Jésus dit : « Tout homme qui croit ne mourra pas. » Il ne s’agit pas seulement d’un billet pour l’Au-Delà, d’une ‘assurance-vie-éternelle’, réglable par le chèque de la foi ! Ce n’est pas cela dont il s’agit. La vie dont nous parle Jésus, la vie de Dieu, la Vie avec un grand V, la Vie qui est uniquement vie (cette seule Vie dont il peut être question quand il s’agit de Dieu et de tout ce qui est fait à son image, c’est-à-dire l’homme), c’est la Vie de l’Esprit, c’est la Vie de la Charité, c’est la Vie à profusion… C’est la Vie qui surgit en source jaillissante, c’est la Vie qui se donne, c’est la Vie qui enfante, c’est la Vie qui, éternellement féconde, nous est décrite par les deux premières lectures.

C’est pour cela que la Vie est commencée dès ici-bas : parce que par mon baptême je reçois l’Esprit de Dieu qui est Esprit de Vie et d’Amour ! C’est cet Esprit de Vie qui me rend incorruptible, porteur de semence éternelle, et donc apte à partager la Vie divine ensemencée en mon cœur…

Ce n’est pas l’Esprit de la chair, mais c’est l’Esprit de la Vie : « Je vous ferais sortir de vos tombeaux, et je vous donnerai mon Esprit, mon Esprit sera en vous. » Voilà que cela se réalise nous dit Paul, comme s’il explicitait cet évangile de la résurrection de Lazare.

« Vivre dans la vérité de l’Amour… »

Celui qui croit, celui qui demande le baptême ou celui qui est déjà baptisé et va renouveler les promesses baptismales lors de la Vigile Pascale, celui-là va développer sa vie dans l’Esprit en s’ouvrant plus largement à la Vie de l’Esprit pour L’accueillir en lui.

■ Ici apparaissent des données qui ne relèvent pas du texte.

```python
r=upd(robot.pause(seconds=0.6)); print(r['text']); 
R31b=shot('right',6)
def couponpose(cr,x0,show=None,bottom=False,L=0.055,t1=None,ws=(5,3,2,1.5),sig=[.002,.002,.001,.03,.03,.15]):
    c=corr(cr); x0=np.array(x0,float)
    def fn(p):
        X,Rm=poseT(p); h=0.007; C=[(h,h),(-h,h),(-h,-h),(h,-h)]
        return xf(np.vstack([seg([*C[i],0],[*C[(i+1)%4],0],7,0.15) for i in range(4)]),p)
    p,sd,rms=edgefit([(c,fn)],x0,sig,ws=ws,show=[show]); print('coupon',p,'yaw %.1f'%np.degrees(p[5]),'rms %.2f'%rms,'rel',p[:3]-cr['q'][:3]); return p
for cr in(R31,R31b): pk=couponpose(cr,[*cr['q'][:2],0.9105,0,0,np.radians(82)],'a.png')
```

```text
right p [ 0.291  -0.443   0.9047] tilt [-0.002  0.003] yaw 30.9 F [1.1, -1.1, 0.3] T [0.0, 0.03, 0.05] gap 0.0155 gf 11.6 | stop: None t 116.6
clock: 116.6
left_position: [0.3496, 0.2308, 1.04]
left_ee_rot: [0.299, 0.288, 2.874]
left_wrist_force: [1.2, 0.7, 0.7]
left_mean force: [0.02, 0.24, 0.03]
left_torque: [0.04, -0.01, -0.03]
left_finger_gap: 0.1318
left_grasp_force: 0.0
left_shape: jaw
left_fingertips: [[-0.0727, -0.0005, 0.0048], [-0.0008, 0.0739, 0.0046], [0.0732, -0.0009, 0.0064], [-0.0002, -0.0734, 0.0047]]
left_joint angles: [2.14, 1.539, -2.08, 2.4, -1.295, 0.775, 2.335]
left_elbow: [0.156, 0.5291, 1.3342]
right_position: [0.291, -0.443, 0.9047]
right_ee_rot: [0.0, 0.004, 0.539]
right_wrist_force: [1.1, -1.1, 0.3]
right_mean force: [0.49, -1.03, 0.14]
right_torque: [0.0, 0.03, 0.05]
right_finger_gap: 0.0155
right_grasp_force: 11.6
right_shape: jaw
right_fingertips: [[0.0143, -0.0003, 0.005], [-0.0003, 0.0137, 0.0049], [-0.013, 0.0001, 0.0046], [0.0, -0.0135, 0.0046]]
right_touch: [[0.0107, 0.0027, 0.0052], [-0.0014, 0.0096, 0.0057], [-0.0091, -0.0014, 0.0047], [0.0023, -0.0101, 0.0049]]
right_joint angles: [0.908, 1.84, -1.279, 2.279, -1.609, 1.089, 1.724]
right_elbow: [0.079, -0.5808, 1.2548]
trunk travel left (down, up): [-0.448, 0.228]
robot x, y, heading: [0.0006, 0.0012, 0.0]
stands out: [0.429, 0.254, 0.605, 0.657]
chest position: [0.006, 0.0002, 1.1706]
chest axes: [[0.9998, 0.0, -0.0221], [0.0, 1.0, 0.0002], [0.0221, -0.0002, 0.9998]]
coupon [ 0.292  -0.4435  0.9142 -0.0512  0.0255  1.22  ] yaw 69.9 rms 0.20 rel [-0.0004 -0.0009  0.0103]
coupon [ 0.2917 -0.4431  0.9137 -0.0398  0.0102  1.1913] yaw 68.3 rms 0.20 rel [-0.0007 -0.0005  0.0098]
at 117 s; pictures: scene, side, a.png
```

Renouvellement de nos promesses baptismales, renouvellement de cette infusion de l’Esprit ou plutôt approfondissement de la conscience que nous avons de la présence de l’Esprit de Vie Eternelle.

Voilà la promesse que nous fait Jésus dans ce dernier évangile précédant son entrée en Passion dimanche prochain. Avec Lui, nous entrerons alors dans le contexte historique des derniers jours de Jésus qui va mourir pour, comme le rappelle Jean, sur la Croix, expirer, exprimer Son Esprit : « Inclinant la tête, il remit l’esprit », l’Esprit de Son Père, l’Esprit de la Vie Eternelle.

Mgr Jean-Marie Le Gall

Aumônier catholique

Hôpital d’Instruction des Armées de Percy, Clamart.